Akan tetapi, faktanya telah menjadi suatu ironi tatkala peristiwa tertangkap tangan melibatkan para oknum penyelenggara pemerintahan daerah, seakan tidak disadari sekaligus tidak adanya itikad untuk memahami bahwa kedudukan yang dimiliki bukannya suatu keadaan yang didapat secara turun temurun, melainkan bentuk kepercayaan rakyat. Oleh karena itu bercermin dari berbagai peristiwa tertangkap tangannya oknum penyelenggara pemerintahan daerah, bukannya tidak mungkin menjadi stimulan atas sikap apatis rakyat di daerah otonom, dan secara tidak langsung akan mempengaruhi tingkat partisipasi rakyat dalam menentukan calon pemimpin dimasa mendatang.

Realitas Pilkada
Tidak sedikit kajian tentang pemerintahan daerah, misalnya yang berfokus pada pelaksanaan amanat pilkada yang dilaksanakan secara demokratis, mengungkapkan bahwa terdapat plus minus dari implementasi pilkada dimaksud, yang salah satunya bahwa praktik pilkada tersebut membutuhkan biaya yang tidak sedikit, atau dengan kata lain setiap calon kepala daerah dituntut mampu mempersiapkan modal yang relatif besar. Walaupun tentu benar ada beberapa calon kepala daerah yang melenggang menjadi pemimpin di daerah, tanpa mengeluarkan modal besar, namun faktanya tetap memerlukan biaya.

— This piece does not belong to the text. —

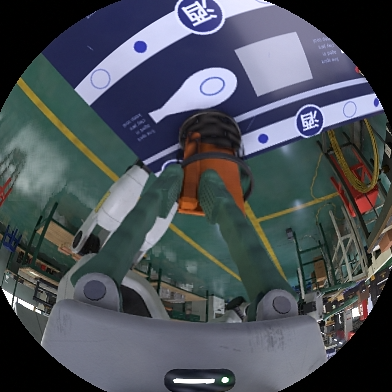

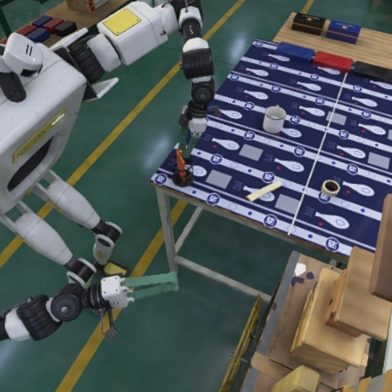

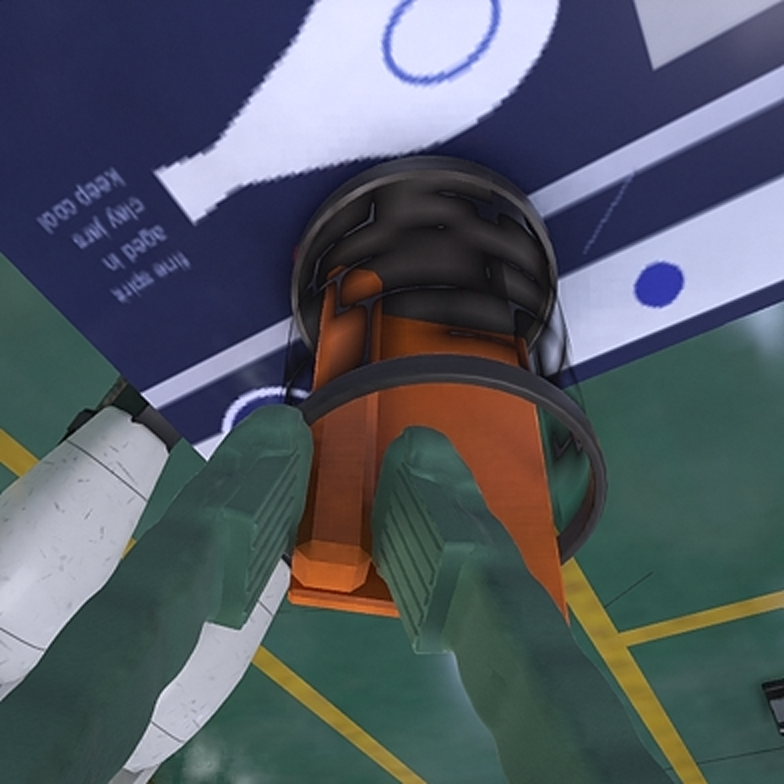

Modal tersebut antara lain diperuntukkan sebagai biaya mahar agar dapat diusung oleh partai politik atau gabungan partai politik, biaya untuk operasional dan konsolidasi mesin partai, biaya untuk tim pemenangan atau relawan maupun tim sukses, biaya untuk kampanye sekaligus pencitraan, serta biaya untuk membayar atau pengawalan yang dilakukan saksi dalam proses pemungutan suara baik pra maupun pasca pemilihan.
 Merujuk atas berbagai realita pilkada, maka dapat dipahami bahwa bagi kepala daerah yang terpilih dalam tempo sesingkat-singkatnya akan berusaha untuk mengembalikan modal pilkada, baik ke kantong pribadi maupun kepada sponsor yang telah memberikan sumbangsih pada saat kontestasi pilkada. Siklus ini yang menggiurkan oknum kepala daerah untuk bermain mata, serta memanipulasi program atau kegiatan dalam tahun anggaran yang dikelolanya.

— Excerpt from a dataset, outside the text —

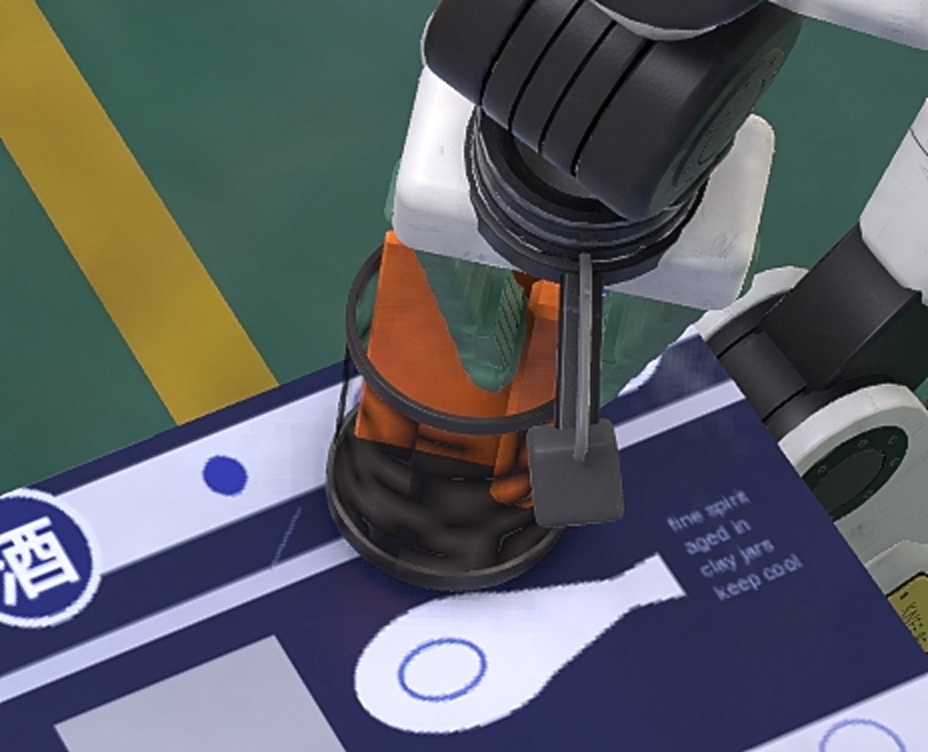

Menariknya adalah dugaan praktik manipulasi program atau kegiatan ini tidak hanya dilakukan oleh oknum kepala daerah terpilih, melainkan juga menjadi secercah harapan bagi petahana yang nyata-nyata tidak terpilih pada periode berikutnya, sehingga menggiurkan untuk mengemas sisa anggaran yang dikelolanya demi kepentingan pribadi.

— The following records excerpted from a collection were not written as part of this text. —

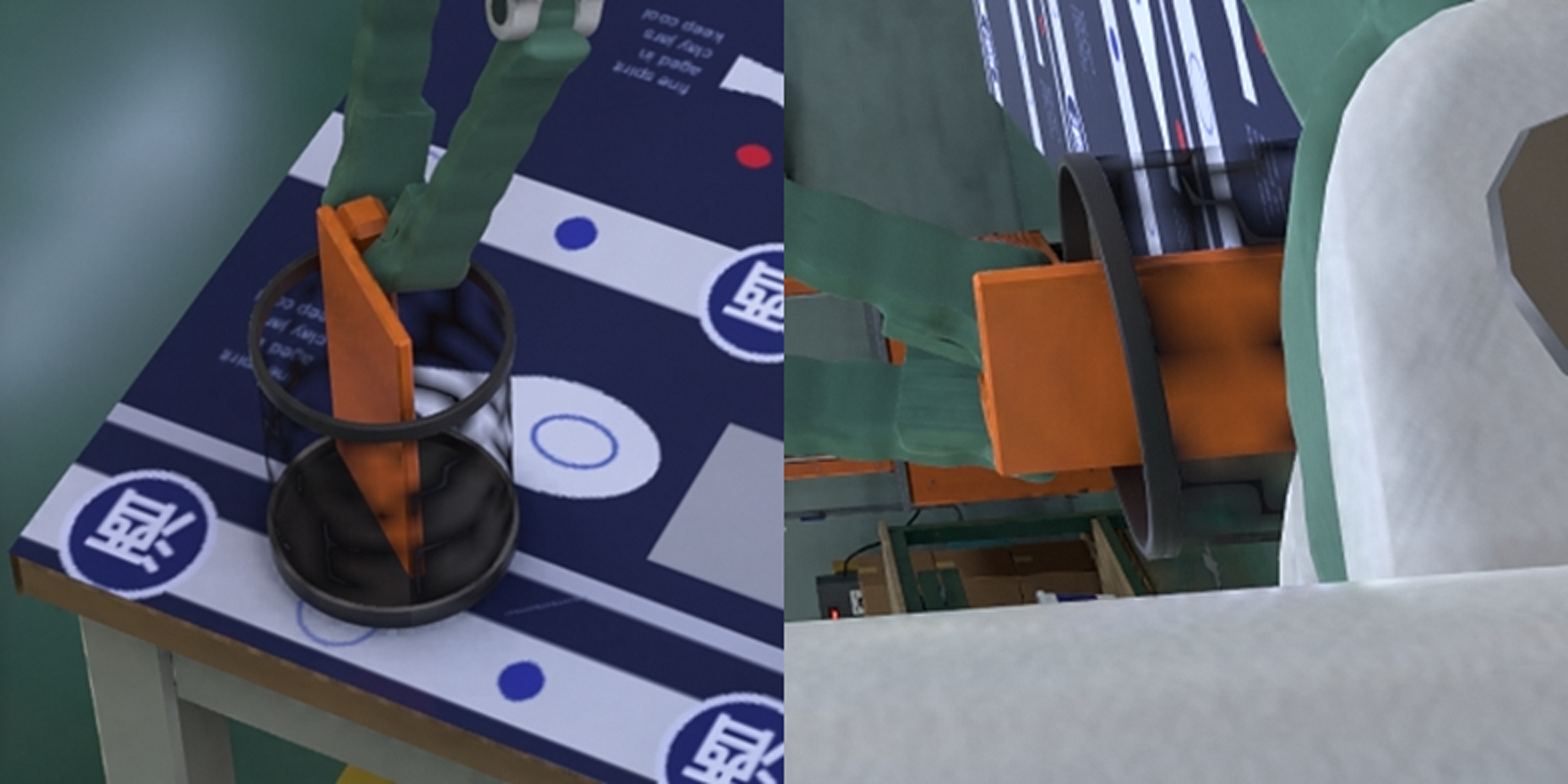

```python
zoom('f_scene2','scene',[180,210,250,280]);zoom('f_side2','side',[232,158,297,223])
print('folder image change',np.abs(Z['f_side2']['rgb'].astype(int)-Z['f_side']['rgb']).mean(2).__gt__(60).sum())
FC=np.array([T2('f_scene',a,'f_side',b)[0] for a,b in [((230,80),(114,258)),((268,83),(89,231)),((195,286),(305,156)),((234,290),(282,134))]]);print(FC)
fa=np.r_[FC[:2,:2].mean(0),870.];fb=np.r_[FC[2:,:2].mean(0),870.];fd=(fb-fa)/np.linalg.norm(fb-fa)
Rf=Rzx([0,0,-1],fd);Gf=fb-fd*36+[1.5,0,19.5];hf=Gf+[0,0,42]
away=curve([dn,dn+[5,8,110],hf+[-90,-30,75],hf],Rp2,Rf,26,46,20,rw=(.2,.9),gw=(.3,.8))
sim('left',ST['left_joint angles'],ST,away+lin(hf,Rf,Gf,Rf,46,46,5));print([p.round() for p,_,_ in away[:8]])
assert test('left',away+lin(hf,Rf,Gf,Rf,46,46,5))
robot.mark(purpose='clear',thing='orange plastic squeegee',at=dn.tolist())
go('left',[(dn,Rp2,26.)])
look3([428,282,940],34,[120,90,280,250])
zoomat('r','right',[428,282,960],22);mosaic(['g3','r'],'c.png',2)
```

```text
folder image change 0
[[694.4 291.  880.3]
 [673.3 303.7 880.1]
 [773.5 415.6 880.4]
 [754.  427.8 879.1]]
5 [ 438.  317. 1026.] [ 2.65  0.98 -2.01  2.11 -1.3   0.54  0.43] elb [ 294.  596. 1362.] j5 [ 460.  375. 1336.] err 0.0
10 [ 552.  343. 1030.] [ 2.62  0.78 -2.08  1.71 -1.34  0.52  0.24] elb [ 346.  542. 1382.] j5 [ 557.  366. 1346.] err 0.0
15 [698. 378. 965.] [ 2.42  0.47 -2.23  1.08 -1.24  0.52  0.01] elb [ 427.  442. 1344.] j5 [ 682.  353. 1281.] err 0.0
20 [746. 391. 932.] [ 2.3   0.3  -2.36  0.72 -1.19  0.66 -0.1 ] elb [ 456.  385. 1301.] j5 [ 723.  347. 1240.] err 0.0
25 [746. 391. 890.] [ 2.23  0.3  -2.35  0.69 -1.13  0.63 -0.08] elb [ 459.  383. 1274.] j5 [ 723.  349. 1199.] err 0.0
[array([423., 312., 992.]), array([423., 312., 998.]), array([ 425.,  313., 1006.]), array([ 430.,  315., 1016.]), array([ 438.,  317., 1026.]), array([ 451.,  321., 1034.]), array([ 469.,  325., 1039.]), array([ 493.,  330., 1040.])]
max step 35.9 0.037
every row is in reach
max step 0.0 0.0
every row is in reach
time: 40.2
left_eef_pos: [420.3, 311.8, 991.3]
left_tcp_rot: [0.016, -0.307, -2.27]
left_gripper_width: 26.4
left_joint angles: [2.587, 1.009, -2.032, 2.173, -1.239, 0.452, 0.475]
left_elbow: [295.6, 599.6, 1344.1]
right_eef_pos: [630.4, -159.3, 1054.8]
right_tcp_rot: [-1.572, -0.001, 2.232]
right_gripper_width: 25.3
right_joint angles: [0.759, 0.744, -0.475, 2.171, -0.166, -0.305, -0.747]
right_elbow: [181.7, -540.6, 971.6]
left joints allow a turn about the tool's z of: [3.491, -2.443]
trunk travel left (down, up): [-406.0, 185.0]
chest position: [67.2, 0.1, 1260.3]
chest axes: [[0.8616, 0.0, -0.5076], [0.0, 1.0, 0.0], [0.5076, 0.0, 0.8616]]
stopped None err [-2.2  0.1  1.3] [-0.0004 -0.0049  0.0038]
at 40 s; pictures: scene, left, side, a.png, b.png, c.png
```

Faktanya bahwa imbas dari praktik pilkada serentak yang lalu, turut berimplikasi di beberapa daerah otonom atas gagalnya petahana mempertahankan kekuasaannya. Gagalnya petahana merupakan dalam konteks tidak terpilih kembali sebagai kepala daerah dua periode, atau sebagai pasangan calon yang tidak mampu meraup suara terbanyak dengan persentase tertinggi dari sejumlah suara yang dikategorikan keabsahannya. Tentu realita ini merupakan antitesis atas adagium, jika calon petahana adalah calon yang mendapat karpet merah serta diproyeksikan akan melenggang kembali menduduki singgasana kepala daerah, karena patut diduga dengan mudah menggerakan satuan kerja perangkat daerah secara terstruktur, sistematis dan masif.
Oleh karena itu, terlepas dari polemik yang melingkupi eksistensi lembaga KPK pada hari-hari belakangan ini, maka pada satu sisi patut diacungi jempol karena telah menyadarkan publik. Bahwa praktik tindak pidana korupsi sejatinya tidak hanya santapan dikalangan penyelenggaran yang berada pada pusaran kekuasaan nasional, akan tetapi nyatanya turut digemari oleh oknum pemerintahan daerah. Dengan demikian semoga preseden dugaan tertangkap tangannya oknum pemerintahan daerah dalam melakukan perbuatan tindak pidana, dapat mendorong infra-supra struktur politik untuk memformulasikan suatu restorasi atas sistem pemerintahan daerah. Semoga!
*Tulisan ini juga dimuat pada Harian Waspada, Rabu 20 September 2017




[1]  Penulis adalah Dosen Khusus UMSU, dan PNS Pemkab Aceh Tamiang.